Minyak Mentah Ambil Keuntungan Pada Rabu Pagi

17
0
SHARE

Minyak Mentah Ambil Keuntungan Pada Rabu PagiAnalisaToday – Harga minyak mentah berbalik keuntungan di awal Asia pada Rabu, karena lemahnya perkiraan manufaktur China. Indeks Caixin Manufaktur untuk September turun menjadi 47, dari tingkat Agustus 47,3, meletakkannya di rendah 78-bulan. Pada hari Selasa, Bank Pembangunan Asia menurunkan proyeksi pertumbuhan ekonomi 2015 untuk China dari 7,2% dan 6,8%. AS dan China adalah dua atas importir minyak di dunia, masing-masing membawa lebih dari 7,0 juta barel per hari.

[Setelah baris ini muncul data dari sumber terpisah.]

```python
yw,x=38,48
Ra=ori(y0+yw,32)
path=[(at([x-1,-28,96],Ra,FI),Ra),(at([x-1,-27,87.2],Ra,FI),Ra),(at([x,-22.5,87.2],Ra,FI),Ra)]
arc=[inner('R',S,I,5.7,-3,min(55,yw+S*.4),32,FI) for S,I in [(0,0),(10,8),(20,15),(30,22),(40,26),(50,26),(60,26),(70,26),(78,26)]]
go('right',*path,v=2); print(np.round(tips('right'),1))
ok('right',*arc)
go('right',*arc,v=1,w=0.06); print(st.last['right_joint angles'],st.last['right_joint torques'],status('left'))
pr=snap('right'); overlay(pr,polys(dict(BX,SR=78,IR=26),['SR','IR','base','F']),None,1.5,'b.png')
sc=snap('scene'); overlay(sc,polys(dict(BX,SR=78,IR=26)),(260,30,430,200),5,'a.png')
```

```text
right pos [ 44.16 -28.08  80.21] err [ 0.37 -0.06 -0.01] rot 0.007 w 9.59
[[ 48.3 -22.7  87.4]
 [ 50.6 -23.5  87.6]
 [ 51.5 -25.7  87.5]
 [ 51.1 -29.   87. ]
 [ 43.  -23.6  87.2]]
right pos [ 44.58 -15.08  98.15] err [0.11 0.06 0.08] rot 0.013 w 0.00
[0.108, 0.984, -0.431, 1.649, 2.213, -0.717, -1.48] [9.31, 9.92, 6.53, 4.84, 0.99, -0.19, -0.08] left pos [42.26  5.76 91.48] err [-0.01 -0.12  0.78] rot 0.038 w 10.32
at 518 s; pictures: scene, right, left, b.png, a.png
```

Sebelumnya, American Petroleum Institute mengatakan stok minyak mentah jatuh 3,7 juta barel pekan lalu, dibandingkan dengan perkiraan 700.000 barel. Data pada produk olahan adalah notr segera tersedia.

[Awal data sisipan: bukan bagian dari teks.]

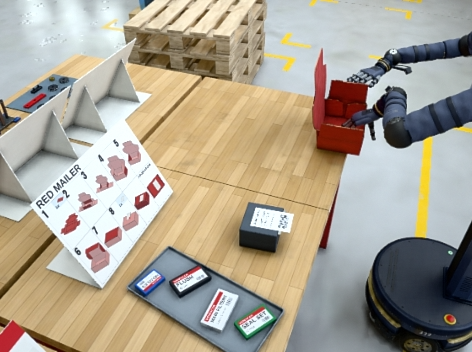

Kemudian Rabu, Departemen Energi AS akan merilis perkiraan sendiri pada minyak mentah dan stok produksi halus. Pekan lalu, WTI crude futures melonjak hampir 6% di sesi Rabu, setelah Administrasi Informasi Energi AS (EIA) melaporkan hasil imbang yang signifikan dalam stok minyak mentah selama seminggu sebelumnya. Untuk pekan yang berakhir pada 11 September, persediaan minyak mentah nasional turun 2.100.000-455.900.000 barel, mendekati level tertinggi pada saat ini, setidaknya 80 tahun. Laporan pemerintah hari Rabu bisa menunjukkan bahwa persediaan minyak mentah AS turun lagi 1,0 juta barel untuk pekan yang berakhir 18 September

Di New York Mercantile Exchange, minyak mentah WTI untuk pengiriman November diperdagangkan turun 0,33% menjadi $ 46,20 per barel. Semalam, minyak mentah berjangka AS turun sedikit pada Selasa pengupas beberapa kerugian di akhir sesi, di tengah kekhawatiran terus menurunnya permintaan di seluruh pasar energi global.

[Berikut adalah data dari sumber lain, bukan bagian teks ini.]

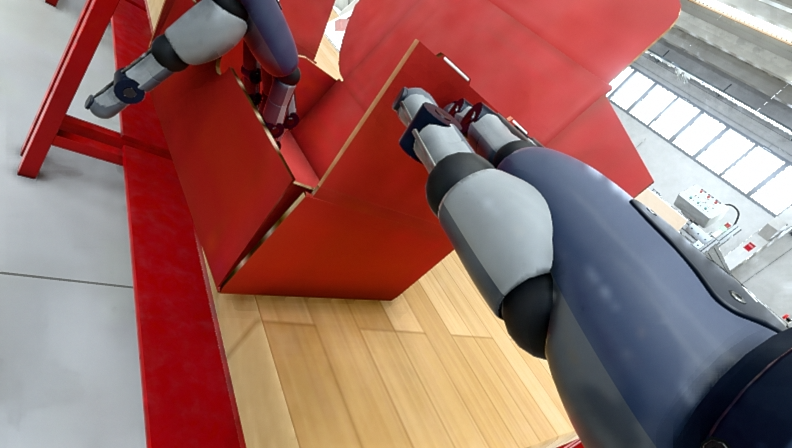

Di Intercontinental Exchange (ICE), minyak mentah Brent untuk pengiriman November goyah antara $ 47,70 dan $ 49,17 per barel, sebelum ditutup pada $ 49,03, naik 0,11 atau 0,22% pada hari itu. Spread antara tolok ukur internasional dan minyak mentah US mencapai $ 2,73, yang tersisa di dekat posisi terendah delapan bulan.

Harga minyak telah jatuh sejak OPEC mengguncang pasar energi November lalu dengan keputusan strategis untuk meninggalkan langit-langit produksinya tidak berubah dalam upaya untuk mendapatkan kembali pangsa pasar.